I had Friday off from work in honor of the Fourth of July. It was a great, really relaxing day. I kept to my 5k training schedule and ran on the treadmill at home. I really enjoyed working out in the privacy of my home. I was able to sing and dance along with the music... Mostly during the cool down but it was still fun. Becky brought Pierce over and we swam and had lunch and read magazines on the porch. It was really nice.

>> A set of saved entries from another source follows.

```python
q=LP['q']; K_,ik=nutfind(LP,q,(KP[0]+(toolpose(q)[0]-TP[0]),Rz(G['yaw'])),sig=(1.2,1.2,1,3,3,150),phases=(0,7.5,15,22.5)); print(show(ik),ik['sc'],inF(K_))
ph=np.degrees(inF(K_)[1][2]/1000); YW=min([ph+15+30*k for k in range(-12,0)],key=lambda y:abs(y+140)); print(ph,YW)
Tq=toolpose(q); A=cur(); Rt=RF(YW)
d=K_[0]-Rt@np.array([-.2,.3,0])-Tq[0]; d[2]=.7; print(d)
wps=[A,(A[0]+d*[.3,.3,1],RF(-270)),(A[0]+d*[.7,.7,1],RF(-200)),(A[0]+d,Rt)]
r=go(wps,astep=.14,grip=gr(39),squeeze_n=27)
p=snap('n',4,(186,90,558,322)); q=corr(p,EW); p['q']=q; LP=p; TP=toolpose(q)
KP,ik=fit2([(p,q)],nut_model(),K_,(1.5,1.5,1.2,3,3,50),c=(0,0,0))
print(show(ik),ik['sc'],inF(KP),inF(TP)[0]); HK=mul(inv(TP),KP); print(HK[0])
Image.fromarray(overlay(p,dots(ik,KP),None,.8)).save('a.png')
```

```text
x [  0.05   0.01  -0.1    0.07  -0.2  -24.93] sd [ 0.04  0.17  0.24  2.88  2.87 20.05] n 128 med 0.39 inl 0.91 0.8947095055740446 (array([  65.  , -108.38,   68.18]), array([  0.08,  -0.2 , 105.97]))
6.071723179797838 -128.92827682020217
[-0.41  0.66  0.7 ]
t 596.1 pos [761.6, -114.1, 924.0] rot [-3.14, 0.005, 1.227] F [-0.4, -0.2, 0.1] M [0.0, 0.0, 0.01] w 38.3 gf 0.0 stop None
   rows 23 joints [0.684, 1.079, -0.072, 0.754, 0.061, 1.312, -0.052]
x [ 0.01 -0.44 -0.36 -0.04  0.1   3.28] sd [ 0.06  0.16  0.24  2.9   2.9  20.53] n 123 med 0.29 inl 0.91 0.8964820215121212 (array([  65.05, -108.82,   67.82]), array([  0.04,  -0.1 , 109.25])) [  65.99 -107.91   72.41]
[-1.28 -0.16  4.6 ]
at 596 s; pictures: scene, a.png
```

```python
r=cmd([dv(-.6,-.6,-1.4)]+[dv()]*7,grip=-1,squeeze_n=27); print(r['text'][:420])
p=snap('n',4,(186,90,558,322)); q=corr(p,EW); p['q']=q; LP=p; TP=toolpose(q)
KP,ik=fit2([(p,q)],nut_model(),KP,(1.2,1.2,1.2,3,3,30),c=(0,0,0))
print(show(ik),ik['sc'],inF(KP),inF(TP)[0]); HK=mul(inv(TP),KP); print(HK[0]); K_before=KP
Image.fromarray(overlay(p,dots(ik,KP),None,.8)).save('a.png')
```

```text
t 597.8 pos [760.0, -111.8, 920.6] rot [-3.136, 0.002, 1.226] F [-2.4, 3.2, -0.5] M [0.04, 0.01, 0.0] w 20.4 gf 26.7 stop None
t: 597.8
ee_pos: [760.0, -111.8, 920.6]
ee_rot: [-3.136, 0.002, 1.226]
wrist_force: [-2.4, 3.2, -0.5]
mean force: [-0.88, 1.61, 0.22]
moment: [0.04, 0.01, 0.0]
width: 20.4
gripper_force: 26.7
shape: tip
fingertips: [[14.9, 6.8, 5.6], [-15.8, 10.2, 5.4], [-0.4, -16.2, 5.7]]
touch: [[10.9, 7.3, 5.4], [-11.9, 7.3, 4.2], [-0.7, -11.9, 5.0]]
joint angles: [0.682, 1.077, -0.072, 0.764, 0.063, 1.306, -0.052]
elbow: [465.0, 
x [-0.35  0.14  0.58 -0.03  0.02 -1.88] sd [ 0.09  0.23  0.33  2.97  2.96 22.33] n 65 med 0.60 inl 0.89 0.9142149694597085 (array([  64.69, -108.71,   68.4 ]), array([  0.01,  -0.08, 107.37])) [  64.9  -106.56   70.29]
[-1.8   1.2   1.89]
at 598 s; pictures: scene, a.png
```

Friday night Joe and I took a trip to Target and went out to dinner. Going out to eat while dieting is tough. The restaurant we went to had a "healthy" menu that listed the calories and fat and carbs in the dishes but I was still on my i-phone trying to find the nutrition info on the rest of the menu items. Thank goodness for technology! After a little bit of stress we were able to pick dinners and still stick to our diets. We did agree that we wouldn't be going out to dinner anymore without lots of advanced planning.

Saturday was our work day. We had to get the house clean and do all of our chores so that we could play today. But yesterday wasn't all work. We went to a friend's house for a 4th of July BBQ. We had a ton of fun. And there were lots of options on the buffet so that we were able to make good choices. There were also two huge platters of cupcakes that were very tempting but I didn't indulge. You are all aware of my love of cupcakes so you know how tough it was! Our friend's neighbors are all very into fireworks so we had quite a show from his front yard.

Today was our relax day. We don't work on Sundays, only fun and relaxing. We went to my mom's for breakfast to hang out with Peyton, who spent the weekend with my mom. After that we had to make a very quick trip to The Wal-Mart to exchange some picture frames, then we headed back here to get in the pool. That's where we parked it for the rest of the afternoon. Now we just finished up dinner and got a bunch of food prepped for the week so we're on the wind down for the rest of the night.

I'm looking forward to moving on to the next round of 5k training this week. It's a little intimidating but I feel confident that I can do it! I hope you all have a great week!